If you’re out with your lady and a dude approaches her more than once, how do you handle that?
CORTONIO: I’d let him know respectfully but firmly she is with me. I’m not going to go ham on the brother and become volatile. It’s a conundrum to be sure, but all in all, I’ll let him know. If he becomes physical with her, we’re in a different ball game. Just make sure your beau is extremely hard on the eyes, so you don’t have to go through that. Just kidding ….or Am I??
MR. SOBO: It is your lady’s responsibility to shut down the advances of other men. If she has made it clear to the fellow that she is ‘spoken for’ and he persists, you may want to assert yourself and make your presence known. This should suffice in giving him the hint to scram. However, more may be required on your part if he turns out to be someone who doesn’t appreciate what a blessing it is to have a fully functioning jaw.
On the flip side, handling these situations also depends on the type of woman you have.
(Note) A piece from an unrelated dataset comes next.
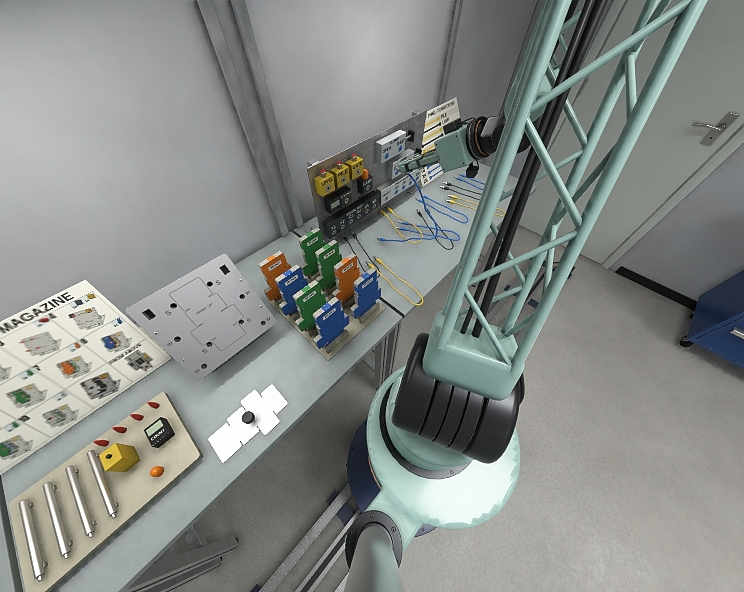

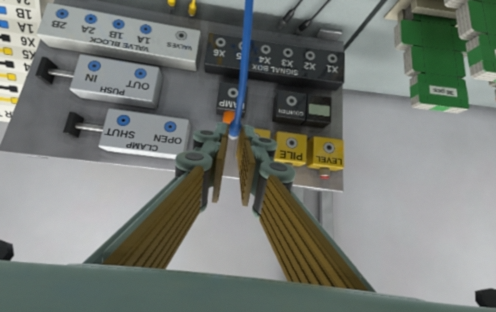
If she has a tendency to send mixed signals when encountering other men including giving wishy-washy rejections, then she is encouraging the persistence. Should you find that your lady is the type to ‘straddle the line’,
reevaluate your relationship immediately you may want to have a conversation with her or be prepared to find yourself in these types of situations rather frequently.
Should I be upset that my woman has 500 friends on FB?
CORTONIO: I always wondered how people accumulate hundreds of friends on social media. I know people who have close to 1,000 if not more and I’m wondering: “Damn do I even know that many people?!” Anyway, chances are most of them are friends she’s known long before you and maybe they just happened to get caught up on FB. In my opinion as long as you have met her core friends and she’s your FB friend as well then there shouldn’t be a problem. Try not to get caught up in the social media nonsense and keep your relationship with her solid and the same goes for the sistahs too.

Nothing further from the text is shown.